According to editors Louw and Nida, as cited by the NET Notes here,

Though traditionally κρίνον has been regarded as a type of lily, scholars have suggested several other possible types of flowers, including an anemone, a poppy, a gladiolus, and a rather inconspicuous type of daisy” (Greek-English Lexicon of the New Testament Based on Semantic Domains. New York, NY: United Bible Societies, 1988).

The NET Notes conclude in footnote 38,

In view of the uncertainty, the more generic “flowers” has been used in the [NET] translation.

Interestingly, commentator Constable in his "Notes" (found in the NET Bible here) says this:

The lilies of the field were probably the wild crocuses that bloom so abundantly in Galilee during the spring. However, Jesus probably intended them to represent all the wildflowers. [my italics]

According to The Trees, Plants, and Flowers of the Holy Land, the anemone has traditionally been identified with Jesus' "lilies of the field":

Green hills adorned with thousands of crown anemones announce spring’s arrival. The flower blooms from December to April. Although blue, white, purple, and pink anemones exist, red is by far the most common. The anemone typically has six petals which close in the evening and reopen with the morning light. Traditionally, these are the lilies of field to which Jesus compares Solomon in all his glory (Matt 6:28, Luke 12:27).
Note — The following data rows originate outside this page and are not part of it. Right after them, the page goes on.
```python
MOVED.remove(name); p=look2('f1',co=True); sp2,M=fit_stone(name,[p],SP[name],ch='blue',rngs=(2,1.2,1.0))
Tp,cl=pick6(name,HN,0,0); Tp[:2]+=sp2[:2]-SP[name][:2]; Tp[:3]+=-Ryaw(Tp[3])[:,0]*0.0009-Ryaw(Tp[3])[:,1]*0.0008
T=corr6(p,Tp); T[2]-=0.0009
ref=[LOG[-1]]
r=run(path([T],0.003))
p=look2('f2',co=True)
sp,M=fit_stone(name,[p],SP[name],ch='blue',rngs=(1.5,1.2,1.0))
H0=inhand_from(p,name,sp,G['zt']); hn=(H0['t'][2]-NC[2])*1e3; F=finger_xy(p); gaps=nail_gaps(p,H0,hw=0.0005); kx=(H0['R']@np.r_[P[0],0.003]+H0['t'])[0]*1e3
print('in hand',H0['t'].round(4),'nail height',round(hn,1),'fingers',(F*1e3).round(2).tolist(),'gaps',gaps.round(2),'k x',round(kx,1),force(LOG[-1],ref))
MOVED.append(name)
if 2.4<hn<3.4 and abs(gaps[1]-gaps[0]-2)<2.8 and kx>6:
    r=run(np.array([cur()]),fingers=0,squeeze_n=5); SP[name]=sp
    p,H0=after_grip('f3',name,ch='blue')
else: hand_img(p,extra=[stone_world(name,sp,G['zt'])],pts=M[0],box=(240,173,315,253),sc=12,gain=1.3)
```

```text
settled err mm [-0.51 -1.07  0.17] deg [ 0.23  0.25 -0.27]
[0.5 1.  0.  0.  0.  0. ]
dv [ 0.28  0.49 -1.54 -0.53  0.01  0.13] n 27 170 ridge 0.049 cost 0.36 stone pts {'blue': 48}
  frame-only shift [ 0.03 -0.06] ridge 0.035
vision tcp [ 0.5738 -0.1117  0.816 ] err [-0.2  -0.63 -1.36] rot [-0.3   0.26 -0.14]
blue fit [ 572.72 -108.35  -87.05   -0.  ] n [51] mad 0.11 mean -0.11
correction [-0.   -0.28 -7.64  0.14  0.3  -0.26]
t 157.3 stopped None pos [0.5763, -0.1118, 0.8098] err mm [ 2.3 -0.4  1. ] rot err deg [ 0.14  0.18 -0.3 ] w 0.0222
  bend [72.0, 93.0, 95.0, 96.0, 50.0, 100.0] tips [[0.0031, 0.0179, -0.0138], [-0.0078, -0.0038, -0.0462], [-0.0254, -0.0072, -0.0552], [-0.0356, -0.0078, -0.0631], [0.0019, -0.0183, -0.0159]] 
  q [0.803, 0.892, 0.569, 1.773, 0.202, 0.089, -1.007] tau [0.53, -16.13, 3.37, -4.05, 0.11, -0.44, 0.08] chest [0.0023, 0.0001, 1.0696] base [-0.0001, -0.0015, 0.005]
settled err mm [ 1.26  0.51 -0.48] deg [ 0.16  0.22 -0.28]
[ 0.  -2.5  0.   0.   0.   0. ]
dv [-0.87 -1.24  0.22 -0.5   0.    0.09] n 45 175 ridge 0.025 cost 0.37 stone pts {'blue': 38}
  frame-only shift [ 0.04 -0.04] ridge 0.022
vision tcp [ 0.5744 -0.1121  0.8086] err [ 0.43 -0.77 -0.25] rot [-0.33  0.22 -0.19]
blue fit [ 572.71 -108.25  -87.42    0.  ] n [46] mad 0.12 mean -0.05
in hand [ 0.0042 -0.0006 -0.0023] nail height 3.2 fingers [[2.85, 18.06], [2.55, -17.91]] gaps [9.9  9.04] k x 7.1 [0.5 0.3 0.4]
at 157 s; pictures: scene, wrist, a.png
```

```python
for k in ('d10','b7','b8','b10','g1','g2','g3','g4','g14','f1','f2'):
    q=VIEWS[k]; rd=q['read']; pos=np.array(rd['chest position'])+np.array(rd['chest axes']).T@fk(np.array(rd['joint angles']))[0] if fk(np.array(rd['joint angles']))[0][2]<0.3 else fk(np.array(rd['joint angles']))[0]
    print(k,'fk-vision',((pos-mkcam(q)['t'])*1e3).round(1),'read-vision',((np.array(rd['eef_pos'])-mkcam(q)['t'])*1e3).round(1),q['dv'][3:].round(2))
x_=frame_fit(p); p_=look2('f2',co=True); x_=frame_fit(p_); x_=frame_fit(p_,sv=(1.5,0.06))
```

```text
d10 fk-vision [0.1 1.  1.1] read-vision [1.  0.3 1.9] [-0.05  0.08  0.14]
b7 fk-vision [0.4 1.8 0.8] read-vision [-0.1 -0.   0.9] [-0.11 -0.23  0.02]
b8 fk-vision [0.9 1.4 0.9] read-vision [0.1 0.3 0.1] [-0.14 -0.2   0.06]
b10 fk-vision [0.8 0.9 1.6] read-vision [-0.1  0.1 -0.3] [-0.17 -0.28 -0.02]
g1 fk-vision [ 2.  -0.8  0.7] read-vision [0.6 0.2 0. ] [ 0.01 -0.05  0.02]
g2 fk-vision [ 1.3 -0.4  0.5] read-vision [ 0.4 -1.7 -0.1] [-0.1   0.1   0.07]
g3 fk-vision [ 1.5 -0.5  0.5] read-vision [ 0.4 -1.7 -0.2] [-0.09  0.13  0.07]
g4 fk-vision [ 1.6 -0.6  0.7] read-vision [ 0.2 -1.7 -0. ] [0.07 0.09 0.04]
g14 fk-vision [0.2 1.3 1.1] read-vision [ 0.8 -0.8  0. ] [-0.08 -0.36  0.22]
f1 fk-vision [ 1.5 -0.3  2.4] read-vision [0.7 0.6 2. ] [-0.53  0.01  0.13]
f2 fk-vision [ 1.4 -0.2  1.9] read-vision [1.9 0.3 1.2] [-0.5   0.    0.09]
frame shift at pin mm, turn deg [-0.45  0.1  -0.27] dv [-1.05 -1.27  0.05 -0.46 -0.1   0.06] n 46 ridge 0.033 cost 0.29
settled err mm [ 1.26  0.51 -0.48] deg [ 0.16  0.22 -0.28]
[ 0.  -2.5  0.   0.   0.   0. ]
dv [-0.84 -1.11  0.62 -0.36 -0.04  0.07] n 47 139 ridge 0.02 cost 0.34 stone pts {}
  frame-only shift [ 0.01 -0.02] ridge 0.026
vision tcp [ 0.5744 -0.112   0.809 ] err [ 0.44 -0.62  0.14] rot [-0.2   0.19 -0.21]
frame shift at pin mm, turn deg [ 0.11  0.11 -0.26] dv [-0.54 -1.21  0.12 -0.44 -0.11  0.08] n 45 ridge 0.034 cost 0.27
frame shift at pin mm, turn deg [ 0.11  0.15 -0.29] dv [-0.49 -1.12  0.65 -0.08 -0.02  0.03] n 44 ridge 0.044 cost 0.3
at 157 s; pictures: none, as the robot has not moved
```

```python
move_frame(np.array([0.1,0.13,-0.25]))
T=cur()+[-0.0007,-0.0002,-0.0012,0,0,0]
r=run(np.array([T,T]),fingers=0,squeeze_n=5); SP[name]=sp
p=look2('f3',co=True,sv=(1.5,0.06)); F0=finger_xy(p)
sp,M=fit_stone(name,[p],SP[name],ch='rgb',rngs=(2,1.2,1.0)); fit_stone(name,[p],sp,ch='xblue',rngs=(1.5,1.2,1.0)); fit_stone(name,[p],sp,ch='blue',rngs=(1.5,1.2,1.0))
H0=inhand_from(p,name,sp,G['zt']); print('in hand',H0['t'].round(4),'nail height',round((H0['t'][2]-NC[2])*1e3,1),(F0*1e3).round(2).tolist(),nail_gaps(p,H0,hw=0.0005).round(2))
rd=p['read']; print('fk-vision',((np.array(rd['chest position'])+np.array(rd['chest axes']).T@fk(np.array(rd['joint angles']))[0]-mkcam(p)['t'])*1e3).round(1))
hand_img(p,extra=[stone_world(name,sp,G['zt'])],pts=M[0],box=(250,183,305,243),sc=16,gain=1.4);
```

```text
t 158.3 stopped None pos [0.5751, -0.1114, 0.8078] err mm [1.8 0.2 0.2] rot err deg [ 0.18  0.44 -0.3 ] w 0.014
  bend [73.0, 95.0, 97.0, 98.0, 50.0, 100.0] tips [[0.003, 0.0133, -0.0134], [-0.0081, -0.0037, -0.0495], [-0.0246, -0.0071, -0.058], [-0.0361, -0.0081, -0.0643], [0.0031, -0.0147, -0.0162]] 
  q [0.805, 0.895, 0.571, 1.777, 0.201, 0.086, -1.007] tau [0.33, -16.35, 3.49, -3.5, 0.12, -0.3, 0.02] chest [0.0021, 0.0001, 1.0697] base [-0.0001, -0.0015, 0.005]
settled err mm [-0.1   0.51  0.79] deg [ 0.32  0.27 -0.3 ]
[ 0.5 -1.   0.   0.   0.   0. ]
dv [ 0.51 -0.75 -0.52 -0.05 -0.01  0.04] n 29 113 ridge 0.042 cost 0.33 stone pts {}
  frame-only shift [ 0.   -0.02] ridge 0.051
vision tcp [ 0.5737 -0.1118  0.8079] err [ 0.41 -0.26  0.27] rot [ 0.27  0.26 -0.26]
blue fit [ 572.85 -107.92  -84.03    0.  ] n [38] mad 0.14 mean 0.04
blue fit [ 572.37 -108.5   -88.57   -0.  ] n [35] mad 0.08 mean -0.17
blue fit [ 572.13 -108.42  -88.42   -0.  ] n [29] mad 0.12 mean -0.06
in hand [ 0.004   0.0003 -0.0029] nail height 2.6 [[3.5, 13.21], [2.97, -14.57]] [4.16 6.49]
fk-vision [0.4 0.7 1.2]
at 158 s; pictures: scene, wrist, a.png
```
According to Gill's Exposition of the Whole Bible, as quoted here,

. . . [Let us] consider the lilies of the field or "the flowers of the field", as the Arabic version reads it, the lilies being put for all sorts of flowers. The Persic version mentions both rose and lily; the one being beautifully clothed in red, the other in white. Christ does not direct his hearers to the lilies, or flowers which grow in the garden which receive some advantage from the management and care of the gardener; but to those of the field, where the art and care of men were not so exercised: and besides, he was now preaching on the mount, in an open place; and as he could point to the fowls of the air, flying in their sight, so to the flowers, in the adjacent fields and valleys: which he would have them look upon, with their eyes, consider and contemplate in their minds, how they grow; in what variety of garbs they appear, of what different beautiful colours, and fragrant odours, they were . . ..

With the picture in our minds of Jesus pointing--while he is talking--to the birds flying nearby, or the flowers growing in the fields near to where he delivered his "Sermon on the Mount," the bright red crown anemone would certainly provide a readily available visual aid!

According to Robertson, in his Word Pictures of the New Testament, quoted here,

The lilies of the field (τα κρινα του αγρου — ta krina tou agrou). . . . may include other wild flowers besides lilies: blossoms like anemones, poppies, gladioli, irises (McNeile).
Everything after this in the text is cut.